It should be obvious to anyone reading this blog that Spain is in an economic depression as well as bankrupt. It is equally obviously that eurozone imbalances and a flawed treaty are to blame.

Finding mainstream organizations willing to admit Spain is bankrupt is another matter. Yet today, Jeremey Warner writing for The Telegraph says just that.

Warner says Spain is officially insolvent: get your money out while you still can

I’d not noticed this until someone drew my attention to it, but the latest IMF Fiscal Monitor, published last month, comes about as close to declaring Spain insolvent as you are ever likely to see in official analysis of this sort. Of course, it doesn’t actually say this outright. The IMF is far too diplomatic for such language. But that’s the plain meaning of its latest forecasts, which at last have an air of realism about them, rather than being the usual dose of wishful thinking.

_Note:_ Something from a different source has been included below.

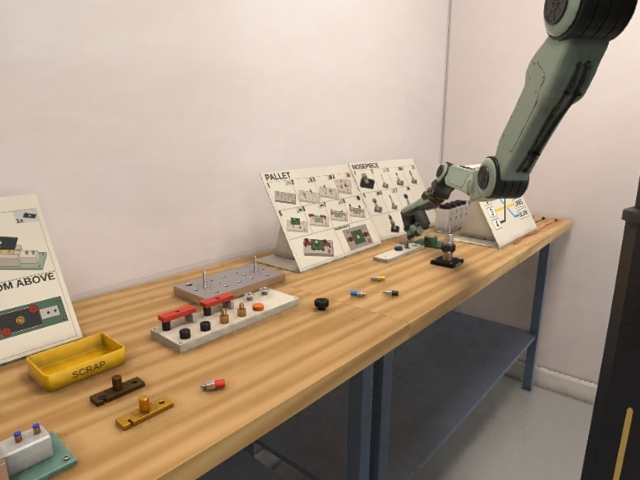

Let’s take the projected budget deficit first. This is expected to decline quite steeply this year to 6.6 per cent of GDP, but that’s mainly because the cost of bailing out the banking sector fell substantially on last year’s budget. On a like-for-like basis, there has in fact been very little fall in the underlying deficit. And nor on the present policy mix is there ever likely to be, for that’s where the deficit is projected to remain until the end of the IMF’s forecasting horizon in 2018.

Next year, the deficit is expected to be 6.9 per cent, the year after 6.6 per cent, and so on with very little further progress thereafter. Remember, all these projections are made on the basis of everything we know about policy so far, so they take account of the latest package of austerity measures announced by the Spanish Government.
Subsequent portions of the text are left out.